Since Claire was born, all of my major decisions have been made with the singular goal of ensuring that she retains her access to home and community-based services. We have given up jobs and have had to live far away from family in order to keep Claire’s supports in place. We recently looked into moving again to access school programs for Claire’s siblings and to be closer to my parents, who are not well and require a lot of support as well.

What I discovered was that, if we moved to another state, Claire would be stuck on the bottom of a waitlist for at least seven years. This prospect was terrifying. If my family had to pay for the services Claire currently receives, it would cost us almost what we bring home every month.

I know of no other group of people in this country who have to endure a years’ long wait if they want to take a job or live closer to family or just want an adventure. We must invest in home care fully, and we must do it now.

And even though Claire has HCBS now, the shortage of home health care workers always looms over us. Claire’s home care workers are caring, hard working women. They want the best for her. But they work for low wages and do not get paid time off if they are sick or need vacations. Some lack reliable care for their own children. Some home health care workers stack multiple jobs together, working seven days a week, fifteen or more hours a day, just to make ends meet.  

Low wages make it hard to retain wonderful home care workers and makes it almost impossible to attract new caregivers. It means that disabled people lack the stability they need to thrive in their communities.

Anyone who says they support American families needs to take action, and they need to do it now. We need a big investment in home care.

Many of our leaders in Washington have heard us. They listen and they understand.

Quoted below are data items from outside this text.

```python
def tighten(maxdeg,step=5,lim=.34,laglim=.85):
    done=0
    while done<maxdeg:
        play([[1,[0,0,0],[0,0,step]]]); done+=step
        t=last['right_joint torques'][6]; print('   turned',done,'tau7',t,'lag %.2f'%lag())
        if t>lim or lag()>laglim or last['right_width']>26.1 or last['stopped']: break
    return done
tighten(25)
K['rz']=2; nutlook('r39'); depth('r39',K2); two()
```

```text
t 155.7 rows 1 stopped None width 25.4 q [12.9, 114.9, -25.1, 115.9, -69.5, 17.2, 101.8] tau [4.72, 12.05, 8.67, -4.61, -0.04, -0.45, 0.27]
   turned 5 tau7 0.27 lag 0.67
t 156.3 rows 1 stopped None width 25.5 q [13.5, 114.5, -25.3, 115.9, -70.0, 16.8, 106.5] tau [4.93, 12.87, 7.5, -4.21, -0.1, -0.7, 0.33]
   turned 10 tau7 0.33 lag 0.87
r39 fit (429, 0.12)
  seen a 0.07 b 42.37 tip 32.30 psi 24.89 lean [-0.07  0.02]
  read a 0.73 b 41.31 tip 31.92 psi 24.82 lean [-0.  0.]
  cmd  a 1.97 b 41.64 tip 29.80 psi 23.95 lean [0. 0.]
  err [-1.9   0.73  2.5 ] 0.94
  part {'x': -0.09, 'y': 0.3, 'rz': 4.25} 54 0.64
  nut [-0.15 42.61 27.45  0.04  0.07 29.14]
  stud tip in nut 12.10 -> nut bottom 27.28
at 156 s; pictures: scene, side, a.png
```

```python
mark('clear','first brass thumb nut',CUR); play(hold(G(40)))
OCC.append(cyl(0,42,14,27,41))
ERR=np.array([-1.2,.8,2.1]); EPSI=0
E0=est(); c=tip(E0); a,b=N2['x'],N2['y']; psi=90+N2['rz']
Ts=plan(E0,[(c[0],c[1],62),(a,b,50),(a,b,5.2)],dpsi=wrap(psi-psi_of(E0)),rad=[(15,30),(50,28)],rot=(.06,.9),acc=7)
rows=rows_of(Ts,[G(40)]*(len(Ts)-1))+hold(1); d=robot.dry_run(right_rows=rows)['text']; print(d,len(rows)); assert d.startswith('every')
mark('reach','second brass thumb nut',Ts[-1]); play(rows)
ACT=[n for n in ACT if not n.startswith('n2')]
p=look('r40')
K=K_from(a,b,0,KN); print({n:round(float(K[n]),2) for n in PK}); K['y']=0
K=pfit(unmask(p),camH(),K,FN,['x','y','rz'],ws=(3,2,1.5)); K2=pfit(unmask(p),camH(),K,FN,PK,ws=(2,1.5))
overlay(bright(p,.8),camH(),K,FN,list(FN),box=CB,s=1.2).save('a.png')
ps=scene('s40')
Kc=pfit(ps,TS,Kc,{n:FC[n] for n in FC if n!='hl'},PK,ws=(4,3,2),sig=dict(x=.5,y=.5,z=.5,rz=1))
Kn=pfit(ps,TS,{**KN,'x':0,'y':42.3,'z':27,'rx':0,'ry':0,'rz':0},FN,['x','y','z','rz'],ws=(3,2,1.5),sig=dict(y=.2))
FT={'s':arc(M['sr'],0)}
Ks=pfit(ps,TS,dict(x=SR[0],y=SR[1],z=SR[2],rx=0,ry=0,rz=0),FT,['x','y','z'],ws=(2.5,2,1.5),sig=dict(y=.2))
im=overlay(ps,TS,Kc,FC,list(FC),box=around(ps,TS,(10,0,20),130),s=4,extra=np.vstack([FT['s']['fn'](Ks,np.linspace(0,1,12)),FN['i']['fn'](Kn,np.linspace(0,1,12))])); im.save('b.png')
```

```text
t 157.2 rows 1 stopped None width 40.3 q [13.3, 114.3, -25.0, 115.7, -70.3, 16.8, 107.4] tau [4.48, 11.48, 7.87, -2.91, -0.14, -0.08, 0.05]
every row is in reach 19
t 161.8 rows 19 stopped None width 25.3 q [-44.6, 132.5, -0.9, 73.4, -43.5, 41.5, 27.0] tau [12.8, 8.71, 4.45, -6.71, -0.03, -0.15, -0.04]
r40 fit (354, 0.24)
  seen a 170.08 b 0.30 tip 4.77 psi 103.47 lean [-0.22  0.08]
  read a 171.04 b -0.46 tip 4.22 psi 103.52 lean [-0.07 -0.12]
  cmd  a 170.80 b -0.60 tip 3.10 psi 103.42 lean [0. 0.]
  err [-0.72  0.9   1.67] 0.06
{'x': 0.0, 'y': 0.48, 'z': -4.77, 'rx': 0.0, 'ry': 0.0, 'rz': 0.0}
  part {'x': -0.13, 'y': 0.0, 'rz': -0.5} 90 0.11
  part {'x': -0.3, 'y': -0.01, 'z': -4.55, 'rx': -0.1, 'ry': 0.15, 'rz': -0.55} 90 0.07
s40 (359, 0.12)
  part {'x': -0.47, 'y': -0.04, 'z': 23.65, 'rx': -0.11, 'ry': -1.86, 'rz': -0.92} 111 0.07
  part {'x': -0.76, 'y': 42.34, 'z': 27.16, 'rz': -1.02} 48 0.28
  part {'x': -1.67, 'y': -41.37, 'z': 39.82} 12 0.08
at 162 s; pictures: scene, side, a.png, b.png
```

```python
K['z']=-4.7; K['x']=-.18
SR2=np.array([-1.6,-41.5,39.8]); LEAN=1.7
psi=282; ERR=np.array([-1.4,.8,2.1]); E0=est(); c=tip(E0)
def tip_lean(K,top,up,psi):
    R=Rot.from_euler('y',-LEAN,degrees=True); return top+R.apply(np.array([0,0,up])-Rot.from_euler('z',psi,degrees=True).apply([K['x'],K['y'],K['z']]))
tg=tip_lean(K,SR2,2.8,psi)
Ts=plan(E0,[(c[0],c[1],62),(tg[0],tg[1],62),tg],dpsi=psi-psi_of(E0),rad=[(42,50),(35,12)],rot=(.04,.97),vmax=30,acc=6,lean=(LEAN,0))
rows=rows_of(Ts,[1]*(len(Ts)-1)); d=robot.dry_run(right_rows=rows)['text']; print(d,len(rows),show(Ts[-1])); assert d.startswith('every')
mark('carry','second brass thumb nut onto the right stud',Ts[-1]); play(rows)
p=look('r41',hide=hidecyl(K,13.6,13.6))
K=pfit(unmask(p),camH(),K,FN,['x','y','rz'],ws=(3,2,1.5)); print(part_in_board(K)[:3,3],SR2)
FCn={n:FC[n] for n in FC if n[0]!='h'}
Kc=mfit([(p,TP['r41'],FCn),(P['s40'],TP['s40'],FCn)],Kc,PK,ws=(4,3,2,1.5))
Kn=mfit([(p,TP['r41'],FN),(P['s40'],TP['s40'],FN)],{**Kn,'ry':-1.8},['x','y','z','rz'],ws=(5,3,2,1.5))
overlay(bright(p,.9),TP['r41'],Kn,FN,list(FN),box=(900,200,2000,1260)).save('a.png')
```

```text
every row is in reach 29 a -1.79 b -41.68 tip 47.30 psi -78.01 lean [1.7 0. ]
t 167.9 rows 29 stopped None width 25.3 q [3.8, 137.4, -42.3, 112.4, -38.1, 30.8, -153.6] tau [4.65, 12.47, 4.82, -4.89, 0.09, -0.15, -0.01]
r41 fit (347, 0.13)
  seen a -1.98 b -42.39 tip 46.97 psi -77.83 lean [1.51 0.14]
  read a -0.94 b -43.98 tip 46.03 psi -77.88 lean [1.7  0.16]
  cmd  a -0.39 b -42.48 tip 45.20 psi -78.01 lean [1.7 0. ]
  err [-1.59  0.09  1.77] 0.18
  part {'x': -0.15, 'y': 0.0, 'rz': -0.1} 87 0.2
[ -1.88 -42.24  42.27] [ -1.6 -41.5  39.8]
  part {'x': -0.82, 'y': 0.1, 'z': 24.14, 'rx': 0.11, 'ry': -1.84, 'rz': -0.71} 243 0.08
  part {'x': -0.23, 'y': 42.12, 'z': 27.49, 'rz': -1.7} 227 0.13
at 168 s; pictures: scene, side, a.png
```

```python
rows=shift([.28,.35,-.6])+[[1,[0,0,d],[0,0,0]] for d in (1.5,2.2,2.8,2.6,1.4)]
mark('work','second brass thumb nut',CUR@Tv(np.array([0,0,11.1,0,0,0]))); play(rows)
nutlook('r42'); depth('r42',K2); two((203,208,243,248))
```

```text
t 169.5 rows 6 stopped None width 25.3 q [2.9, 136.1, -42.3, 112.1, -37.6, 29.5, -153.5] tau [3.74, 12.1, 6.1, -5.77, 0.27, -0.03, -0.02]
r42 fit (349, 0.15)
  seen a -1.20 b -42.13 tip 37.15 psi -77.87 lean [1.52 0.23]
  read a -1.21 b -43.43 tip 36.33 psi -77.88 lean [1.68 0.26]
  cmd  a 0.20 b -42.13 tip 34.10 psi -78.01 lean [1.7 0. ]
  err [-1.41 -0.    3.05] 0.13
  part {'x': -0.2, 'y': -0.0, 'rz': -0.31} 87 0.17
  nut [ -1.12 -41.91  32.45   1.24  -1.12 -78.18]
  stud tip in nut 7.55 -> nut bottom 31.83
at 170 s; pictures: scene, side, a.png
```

But not one Republican, not a single one, will commit to take action towards ensuring that people with disabilities, like Claire, can access the care they need.

[image description: Two men and two women stand on a temporary stage with the U.S. Capitol in the background. A man seated in his wheelchair is looking at an AAC communication device, which is mounted on a pole connected to his wheelchair. One of the women holds a microphone near the communicator’s speaker. The other two persons stand behind them. To the left of the stage is an ASL interpreter wearing black clothes. She has light skin. To the right of the stage is a woman wearing a rainbow striped dress who has dark skin.]


 Jamie Davis Smith is a mother of four who lives in Washington, DC. She is an attorney, writer and disability rights advocate.

Rob Stone is a health care and disability rights advocate who lives in Bethesda, Maryland. He is also an artist.